When you meet a super successful person, there’s something about them that you often can’t quite verbalize.
Let’s be clear: super successful people tend to have many overlapping traits, regardless of what industry or field they are in. To be a super successful poet is not the same as being a super successful entrepreneur, and beneath the differing methods each must employ to get to where they want to be exists a core truth about them all, that distinguishes those who actualize their potential from those who don’t.
It’s deeper than their morning routines, business acumen or raw talent. It’s more essential than what they could ever learn from a mentor. The most obvious thing about super successful people is that it is about their personality more than anything else.
When you meet a successful leader, you will notice that they naturally have very high energy. They are busy-bodies, they get things done. They often connect and engage with people well, have more extroversion than not, a unique or distinct style, and carry themselves with confidence. They manage people well because they are influential, inspirational, and driven to accomplish a lot. They don’t have to try to force any of these things, it’s just who they essentially are.
When you meet a successful artist, you will notice that they are in some way unique. They are introspective, intuitive, emotional and at times, insightful. They interpret life below the surface of it all, they are constantly at work putting pieces together in their head, making sense of things, seeing beauty where others do not. They tend to be more introverted than not, and their success depends largely on their willingness to be vulnerable. The more vulnerable they can be in their work, the more deeply it will resonate with others. They don’t have to try to force any of these things, it’s just who they essentially are.
Super successful people capitalize on the natural strengths of their personalities. That’s what sets them apart.
There are many skills you can learn. You can learn marketing, you can learn bookkeeping, you can learn emotional intelligence and leadership. You can alter and enhance different parts of your personality. You will change over time, there’s no doubt about that. But you have to grow in the direction of who you most fundamentally are. Because trying to make someone else’s success formula work is never going to give you the right equation.
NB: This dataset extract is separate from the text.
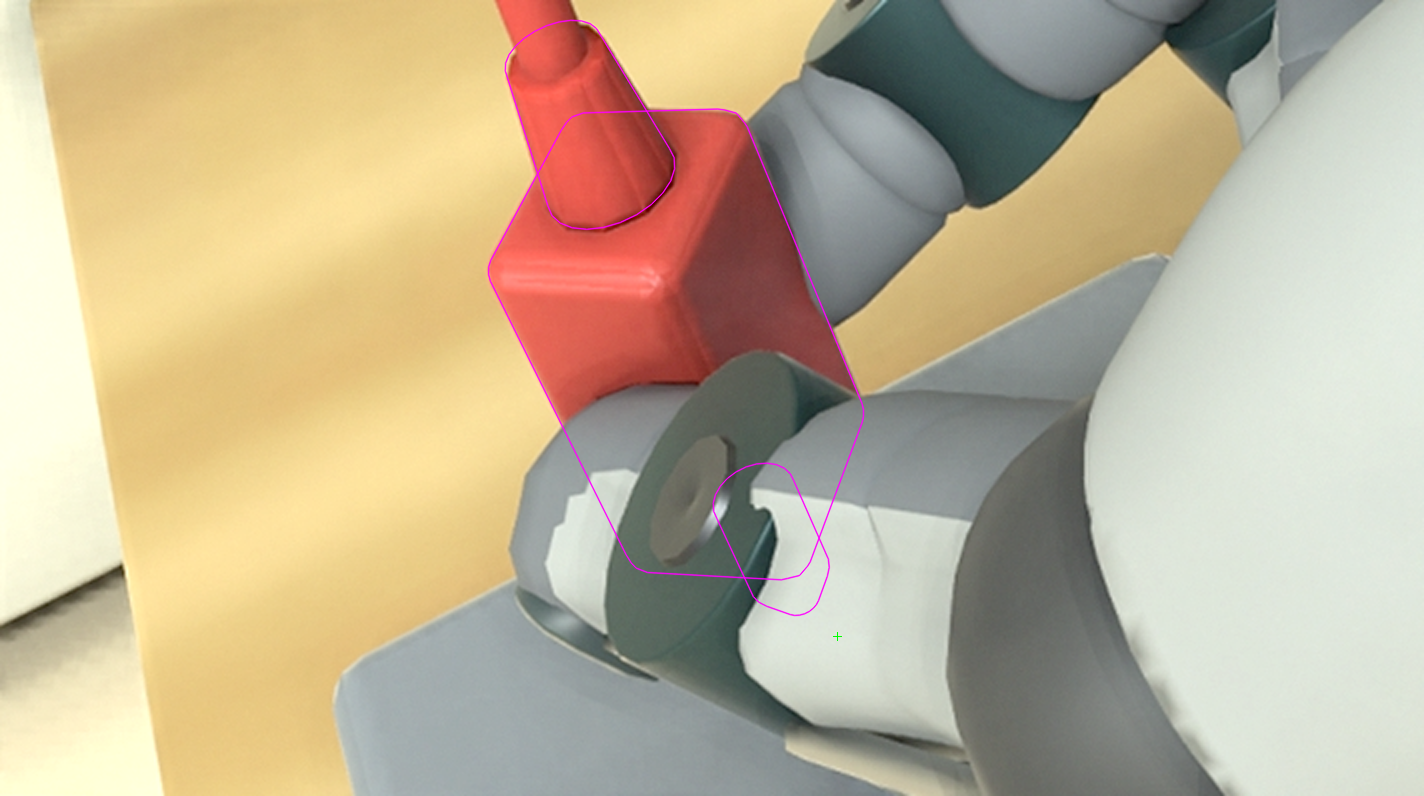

It’s not that some people were born with “success personalities” and others were not. You can learn the methods, behaviors and habits that will help you capitalize on what you have. But at the end of the day, it is always going to come back down to your degree of self-awareness. Who are you? What are you good at? What do you care about? What do you have to give?
Truly successful people are intrinsically motivated. This means that their work is fulfilling to them on its own, it is the reward in itself. When you are motivated by power, or money, or anything else that conveys status, you’re never going to feel complete, because you’re always working for someone else to give you something, as opposed to what you can give yourself.
Ironically, the more you lean into that intrinsic fulfillment, the more the world tends to acknowledge and reward you — often beyond your wildest dreams.